Putting people’s thoughts on the map
Buzz mobile’s ‘Nearby’ function allows you to browse what’s on people’s minds as they make their way through their days. Yes, it’s just like Twitter but because it’s tied to a location it’s fantastic to browse.
If you have an Android phone, the latest version of Google Maps even includes the option to browse Buzz posts around the map. Looking around my city of Manchester today I see that a man down the road is having a “Yummy dinner” with his brother, just north of me someone is wondering why his bus is late. Someone is cuddled up in bed while another is reviewing the restaurant he’s eating at.
Sounds a bit mundane? Well yes, it is a little at times but it’s addictive. Those little speech bubbles dotted around the map are intriguing – you see them and you just have to open them up.

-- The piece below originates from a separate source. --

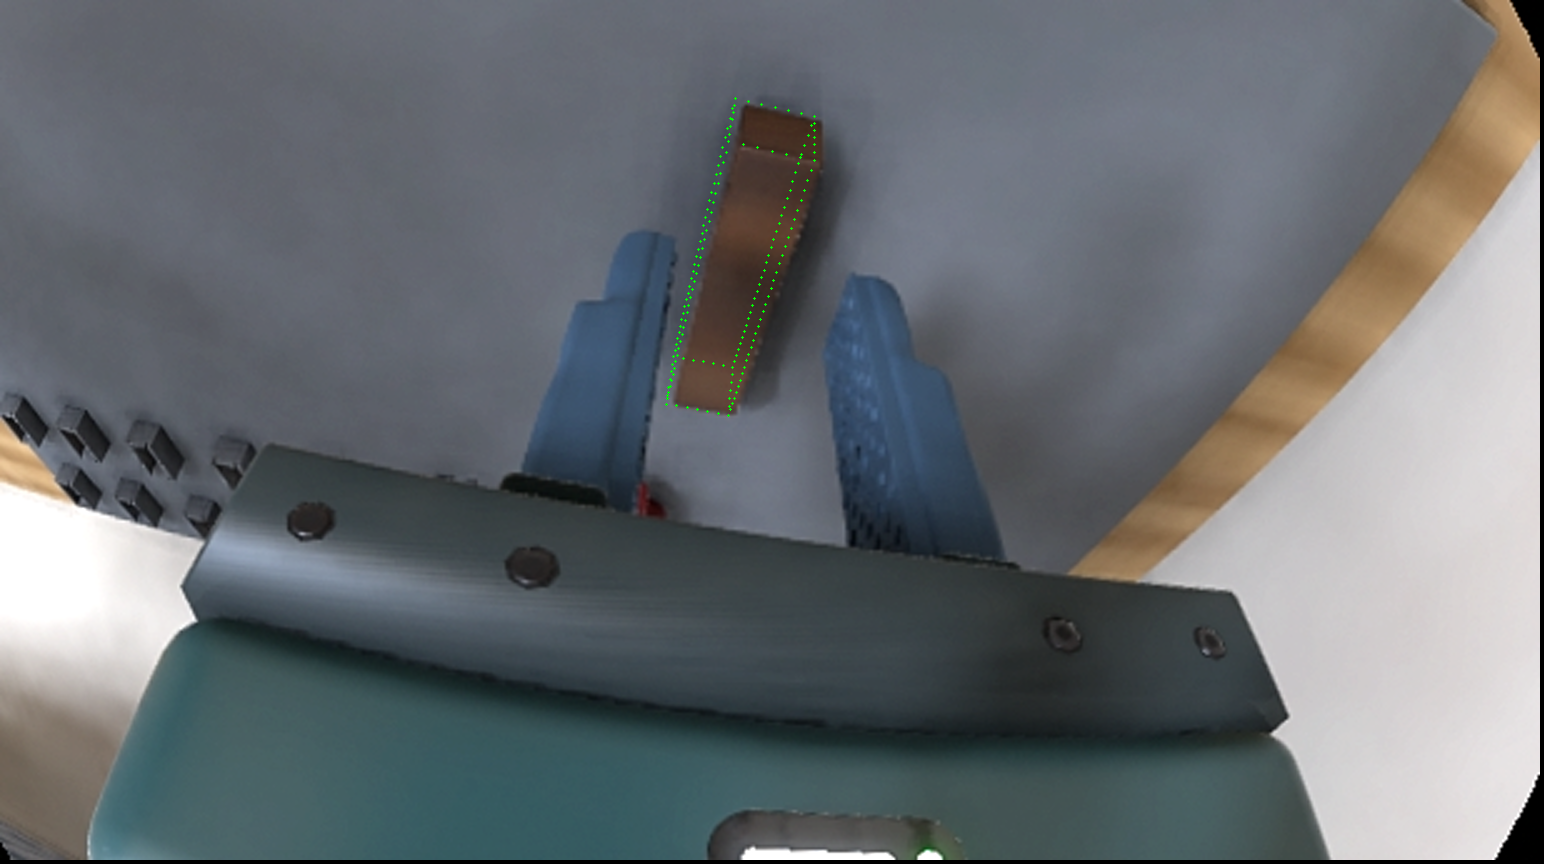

With mobile Buzz you can browse people’s thoughts based on where they are. As Buzz’s userbase grows this is only going become more powerful. Imagine browsing the opinions of the crowd at a concert or a political rally just by looking at a map.
But can’t Twitter do this already?
Yes, Twitter’s geolocation API makes all of this possible with tweets but the users have been slow to take up the chance to tag their tweets with a location. It’s something of a leap to tweet your location when you;re used to not being able to, especially as it’s so damn difficult to switch on in the first place.
With Buzz, users don’t have to sign up to anything new and they know from the off that they’re tagging their location – it’s part of Buzz’s initial offering and they’re embracing it.
What’s more, this isn’t just a handful of early adopters – this is everyday users picking up their phones and Buzzing.